My attacks have been less severe, over the last month I've had alot of things going on in my family and the past week I've been struggling to sleep, just when I feel like I'm about to doze off I feel like I stop breathing and I gasp for breath it's awful. I get really dizzy too as I feel I don't have enough oxygen getting to my head or something, my symptoms seem a little less harsh. I'm not really qualified to be handing out advice as I can't over come my own issues but I really do hope there's someone on here who can help you. 🌸
Thanks for the reply.and i know exactly what your talking about i do that sometimes when im trying to go to sleep.my sister does too.
Reading back over your post, again not so intense but I get blurry vision dizziness and lack of concentration on a daily basis, sometimes I get in a muddle with simple things and I feel really stupid because I'm fairly switched on and quite bright.

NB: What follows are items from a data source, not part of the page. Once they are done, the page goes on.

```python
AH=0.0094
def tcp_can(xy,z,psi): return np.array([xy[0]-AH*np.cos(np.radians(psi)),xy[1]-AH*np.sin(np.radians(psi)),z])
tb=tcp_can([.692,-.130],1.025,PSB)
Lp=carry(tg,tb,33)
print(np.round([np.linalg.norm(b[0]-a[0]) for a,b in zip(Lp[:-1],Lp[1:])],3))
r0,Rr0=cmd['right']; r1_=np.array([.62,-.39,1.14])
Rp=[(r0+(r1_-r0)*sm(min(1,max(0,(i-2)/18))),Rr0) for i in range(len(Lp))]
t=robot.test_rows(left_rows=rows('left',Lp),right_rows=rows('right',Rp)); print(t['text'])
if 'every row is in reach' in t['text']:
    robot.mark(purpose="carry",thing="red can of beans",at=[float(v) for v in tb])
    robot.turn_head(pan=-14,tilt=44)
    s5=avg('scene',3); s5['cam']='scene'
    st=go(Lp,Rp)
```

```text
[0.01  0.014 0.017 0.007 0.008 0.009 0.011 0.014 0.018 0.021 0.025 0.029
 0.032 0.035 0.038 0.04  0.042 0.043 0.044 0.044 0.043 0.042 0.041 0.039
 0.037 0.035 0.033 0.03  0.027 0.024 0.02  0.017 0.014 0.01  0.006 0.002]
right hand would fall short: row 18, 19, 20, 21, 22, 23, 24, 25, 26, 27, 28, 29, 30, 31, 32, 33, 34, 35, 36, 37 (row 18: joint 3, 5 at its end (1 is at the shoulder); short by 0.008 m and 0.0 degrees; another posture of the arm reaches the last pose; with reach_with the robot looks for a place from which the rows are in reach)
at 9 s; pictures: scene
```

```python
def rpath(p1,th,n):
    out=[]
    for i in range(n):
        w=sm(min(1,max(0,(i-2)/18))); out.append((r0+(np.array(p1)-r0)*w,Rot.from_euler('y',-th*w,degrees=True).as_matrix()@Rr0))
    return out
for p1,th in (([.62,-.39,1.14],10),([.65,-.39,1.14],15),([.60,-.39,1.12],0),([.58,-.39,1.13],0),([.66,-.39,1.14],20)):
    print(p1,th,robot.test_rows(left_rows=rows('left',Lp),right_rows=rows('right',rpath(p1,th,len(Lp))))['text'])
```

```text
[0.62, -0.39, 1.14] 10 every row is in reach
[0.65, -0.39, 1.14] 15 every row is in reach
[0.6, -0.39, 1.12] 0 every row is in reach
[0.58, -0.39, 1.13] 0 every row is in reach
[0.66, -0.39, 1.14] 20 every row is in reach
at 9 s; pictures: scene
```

I never even considered it having anything to do with anxiety, shaking legs and pins and needles in my arms/hands are just all part and parcel, I also come out in a rash sometimes which is odd. I want to go speak to someone, a doctor even about these things but my anxiety is based more on nervousness and I'm petrified of the doctors so I'm kind of stuck because it takes me everything in my power to book an appointment and when I do I'll have panic attacks right up until my appointment. Daft isn't it? I'm actually scared of the people that are there to help me...🐦
1994smilelove. Yes indeed. I go through this. Anxiety is the worst. I have no one to really talk to. But here you can always find some help. Someone writes what you feel. We are not alone. I surely hope you feel better soon as so I wish for myself too.